Carney was not keen on the eight-year term of the governorship, and Osborne was happy to accommodate him, reducing it to five years.

Appointing a foreigner – and a former Goldmanite – to such a key role was a real risk for the British chancellor, and

Osborne must be cock-a-hoop at how well his choice has been received, both in the City of London and beyond. It wasn’t just Carney’s impeccable CV that made him such a stand-out candidate. The fact he’s an outsider will also have been a big draw and underlines the government’s determination to do things differently in future.

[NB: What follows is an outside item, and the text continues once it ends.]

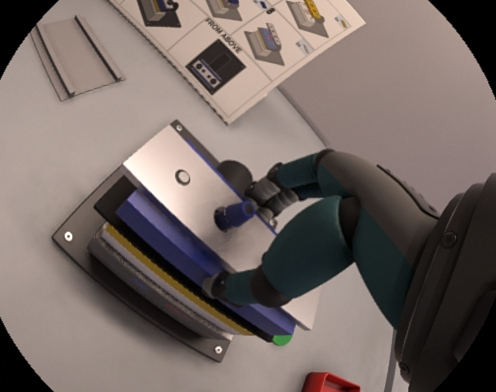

Before Carney changed his mind about crossing the Atlantic, deputy governor Paul Tucker had been widely expected to land the top job. Tucker is well respected, although not in Carney’s league, but was tainted by the Libor scandal and there is some doubt about whether he had King’s full backing. It remains to be seen whether Tucker will stay on once his new boss starts.

King has certainly been gushing in his praise for his successor. But, as he made yet another appearance before MPs at Westminster yesterday, the outgoing governor was given rather a rough ride.

The tetchy exchanges between banker and politicians highlight the challenges ahead for Carney as he plots a new and more effective approach for the bank.

Challenged over the culture at Threadneedle Street, King was also forced to deny suggestions that the independence of the bank was under threat. Labour MP George Mudie told a grim-faced King that to outsiders he looked about as independent “as a Chelsea manager”. The governor defended himself against accusations that his autocratic manner meant colleagues were too scared to stand up to him, or to put forward alternative views, claiming there was no shortage of people “who will put their hand up and say ‘I don’t agree’.”

Carney will bring his own more open culture to the bank, which will be a far more powerful institution when he takes control than the one King inherited 10 years ago.

In Canada, meanwhile, where a political career was thought to be next on Carney’s agenda, they’re taking comfort from the fact he has decided to rent out his house in Ottowa rather than sell it, an indication he’ll be back in 2018. Let’s hope it’s a triumphant return.